- Born: 29 December 1786 Gotha
- Died: 31 December 1851 (aged 65) Gotha
- Spouse: Friedrich Wilhelm Joseph Schelling
- Parent(s): Friedrich Wilhelm Gotter and Louise Gotter

= Pauline Gotter =

Pauline Gotter (29 December 1786 – 31 December 1854) was the second wife of Friedrich Wilhelm Joseph Schelling and a friend of Louise Seidler and Sylvie von Ziegesar.

== Life ==
Angelica Pauline Amalie Gotter was born on 29 December 1786. Her parents were the playwright, Privy Councilor ("Geheimrat") and archivist Friedrich Wilhelm Gotter and Louise Gotter (née Stiege). Her mother was a close friend of Caroline Schlegel (née Michaelis), while her father had been close friends with Johann Wolfgang von Goethe since his youth.
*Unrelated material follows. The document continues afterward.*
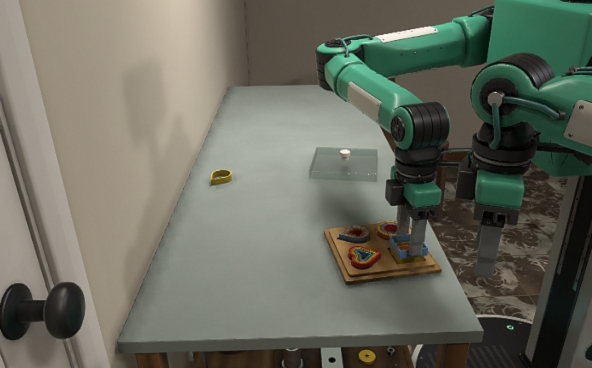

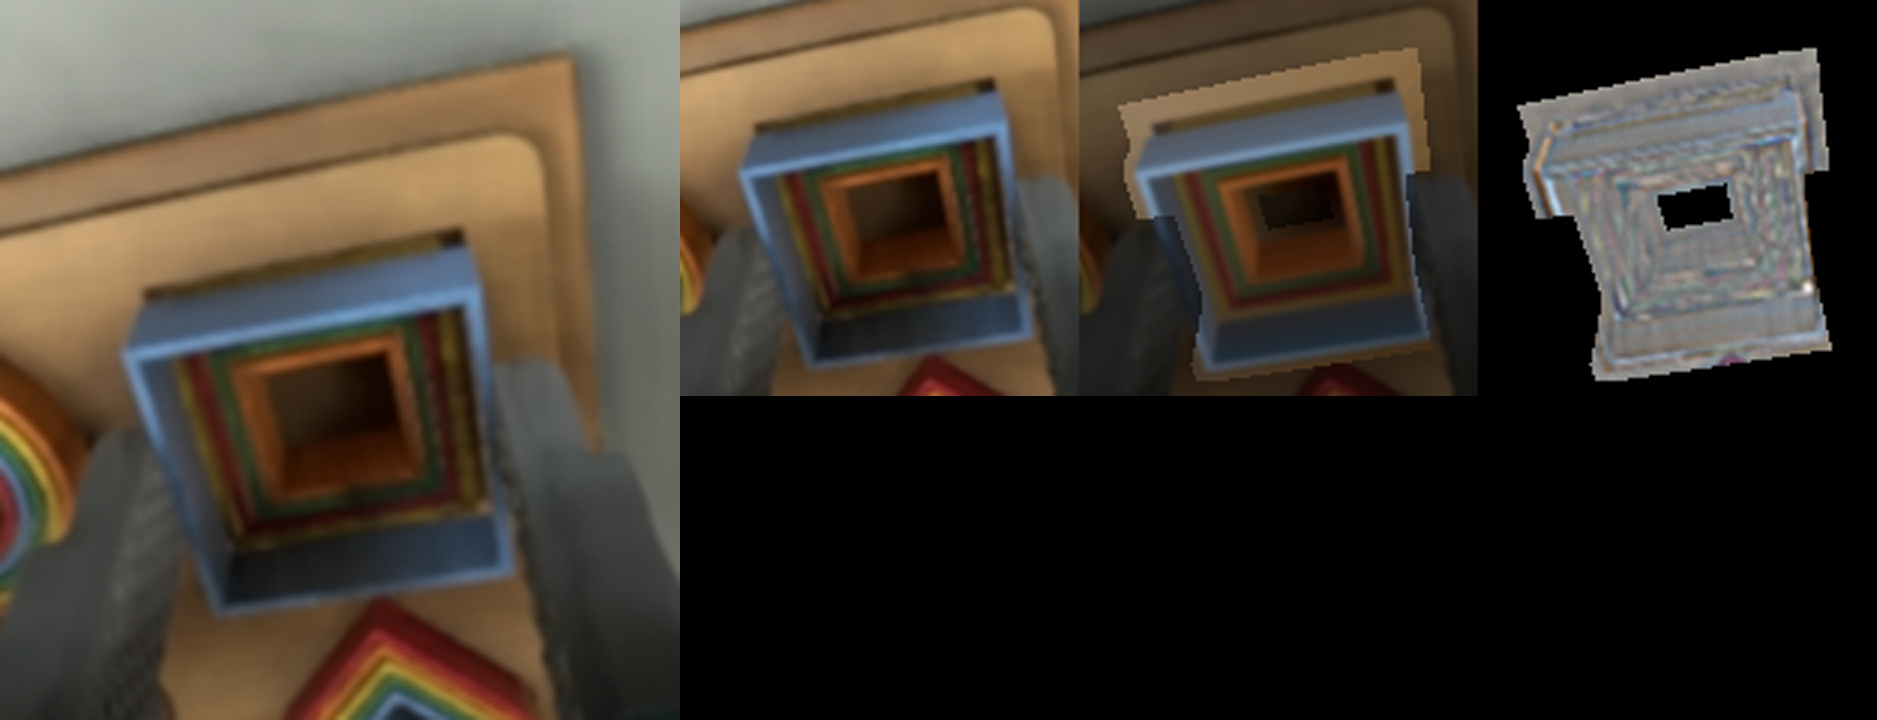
Pauline Gotter had two sisters and knew Goethe and Caroline Schlegel from childhood on. In her youth she was friends with Sylvie von Ziegesar and the painter Louise Seidler. Together with her friends, she had access to Jena's most elevated intellectual circles, which at that time comprised such creative minds as Friedrich Schiller, Johann Gottlieb Fichte, Friedrich Wilhelm Joseph Schelling, Georg Wilhelm Friedrich Hegel, brothers Alexander and Wilhelm von Humboldt, brothers Friedrich and August Wilhelm Schlegel, Friedrich Tieck, Clemens Brentano, Voß, Paulus, Niethammer, Zacharias Werner and others.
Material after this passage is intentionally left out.